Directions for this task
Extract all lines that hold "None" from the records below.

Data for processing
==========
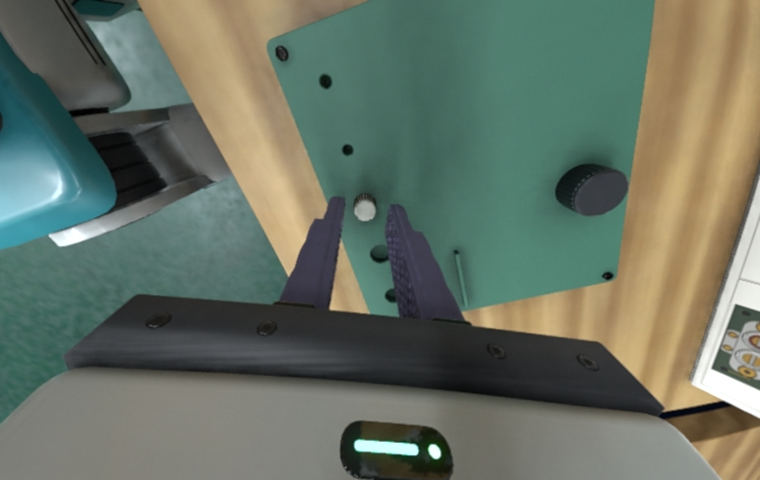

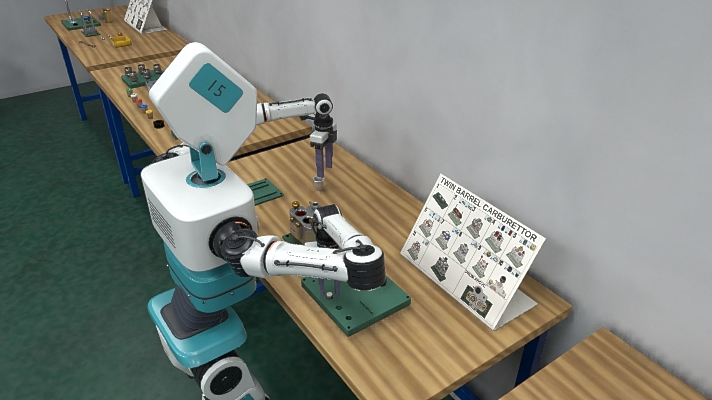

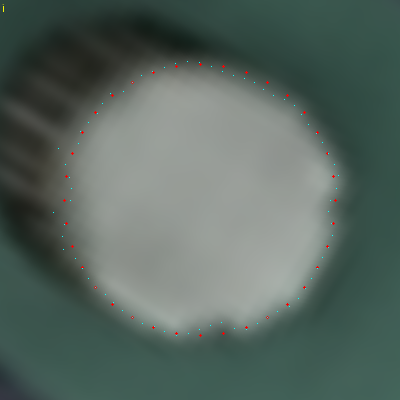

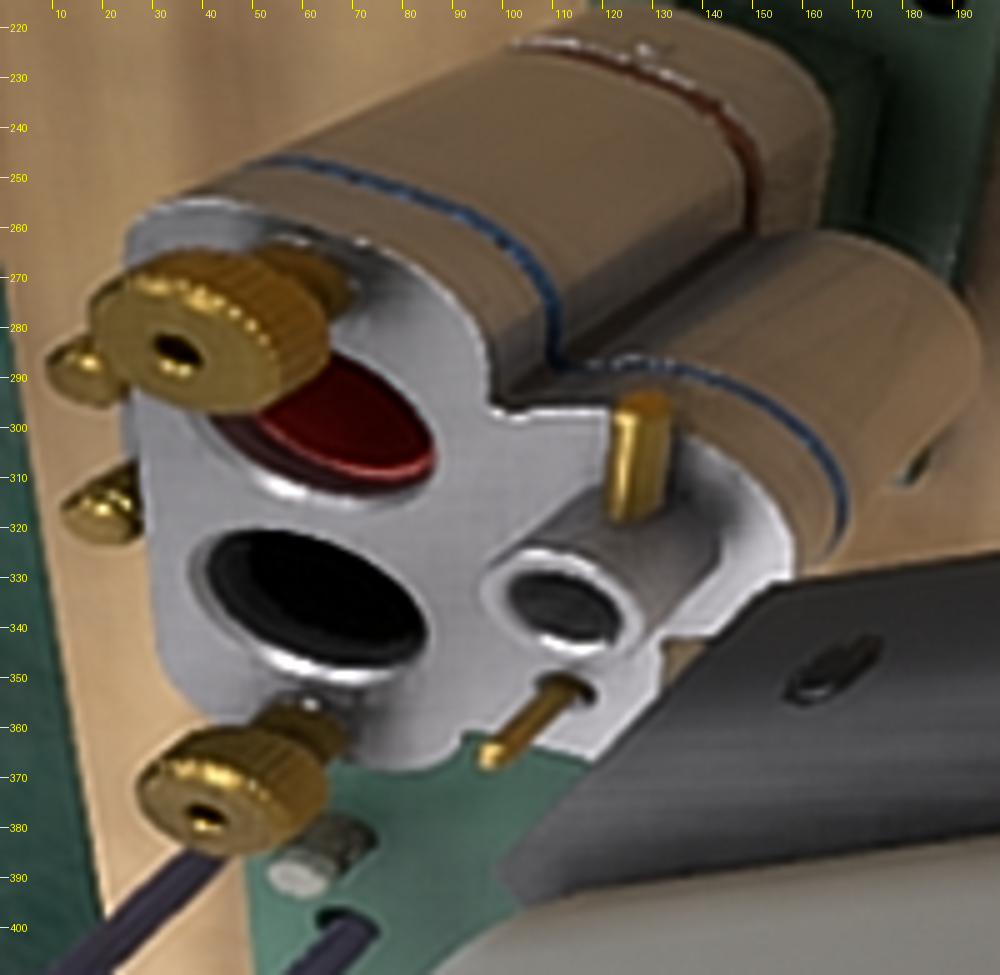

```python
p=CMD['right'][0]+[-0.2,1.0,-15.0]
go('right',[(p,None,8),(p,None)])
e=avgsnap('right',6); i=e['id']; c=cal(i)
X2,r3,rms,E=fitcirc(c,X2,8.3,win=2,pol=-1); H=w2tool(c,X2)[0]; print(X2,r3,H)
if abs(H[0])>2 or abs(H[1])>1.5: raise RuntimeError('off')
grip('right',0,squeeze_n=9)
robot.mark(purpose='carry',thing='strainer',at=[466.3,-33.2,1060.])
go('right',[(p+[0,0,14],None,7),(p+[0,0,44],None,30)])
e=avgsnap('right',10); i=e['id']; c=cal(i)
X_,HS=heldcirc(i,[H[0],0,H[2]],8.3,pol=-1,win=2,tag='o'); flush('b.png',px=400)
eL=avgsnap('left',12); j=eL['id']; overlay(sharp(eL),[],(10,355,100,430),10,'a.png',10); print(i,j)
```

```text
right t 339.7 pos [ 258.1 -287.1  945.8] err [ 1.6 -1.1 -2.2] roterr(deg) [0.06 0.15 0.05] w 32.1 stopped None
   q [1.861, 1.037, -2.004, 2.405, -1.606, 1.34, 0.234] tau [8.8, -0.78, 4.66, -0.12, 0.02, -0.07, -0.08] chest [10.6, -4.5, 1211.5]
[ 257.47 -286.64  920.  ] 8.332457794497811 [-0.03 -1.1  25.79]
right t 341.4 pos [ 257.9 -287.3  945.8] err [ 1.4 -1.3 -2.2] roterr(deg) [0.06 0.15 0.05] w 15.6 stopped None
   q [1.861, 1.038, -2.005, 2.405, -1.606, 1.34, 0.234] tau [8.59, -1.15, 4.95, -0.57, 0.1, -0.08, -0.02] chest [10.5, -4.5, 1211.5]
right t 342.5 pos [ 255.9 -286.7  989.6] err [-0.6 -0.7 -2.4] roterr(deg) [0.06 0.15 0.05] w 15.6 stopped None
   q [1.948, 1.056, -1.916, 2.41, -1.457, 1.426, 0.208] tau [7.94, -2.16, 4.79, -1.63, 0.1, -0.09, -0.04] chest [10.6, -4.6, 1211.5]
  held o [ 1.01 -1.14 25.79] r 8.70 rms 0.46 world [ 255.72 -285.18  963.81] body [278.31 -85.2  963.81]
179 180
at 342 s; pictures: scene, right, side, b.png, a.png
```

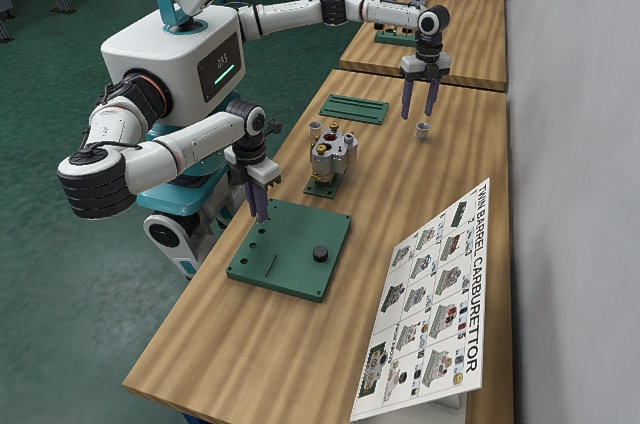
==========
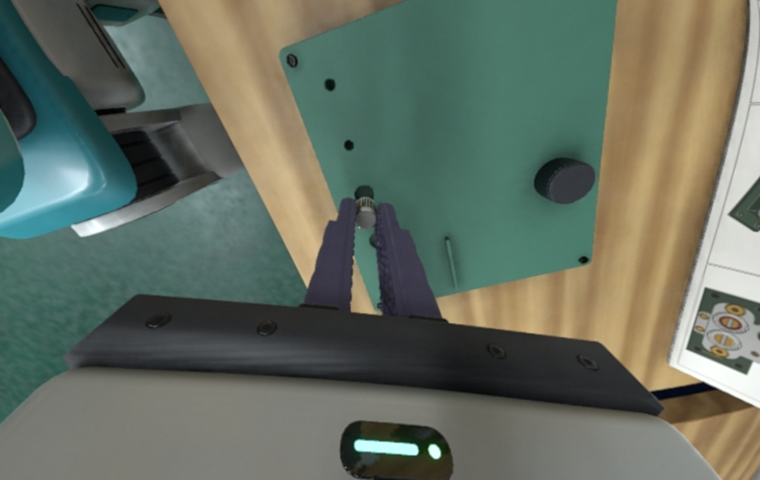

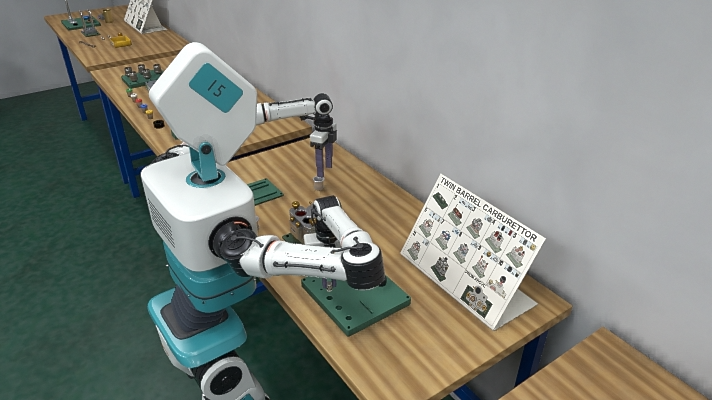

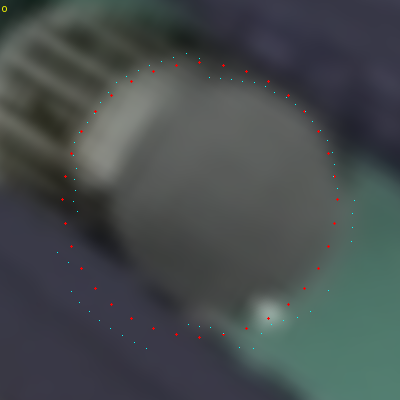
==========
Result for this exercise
go('right',[(p,None,8),(p,None)])
go('right',[(p+[0,0,14],None,7),(p+[0,0,44],None,30)])
right t 339.7 pos [ 258.1 -287.1  945.8] err [ 1.6 -1.1 -2.2] roterr(deg) [0.06 0.15 0.05] w 32.1 stopped None
right t 341.4 pos [ 257.9 -287.3  945.8] err [ 1.4 -1.3 -2.2] roterr(deg) [0.06 0.15 0.05] w 15.6 stopped None
right t 342.5 pos [ 255.9 -286.7  989.6] err [-0.6 -0.7 -2.4] roterr(deg) [0.06 0.15 0.05] w 15.6 stopped None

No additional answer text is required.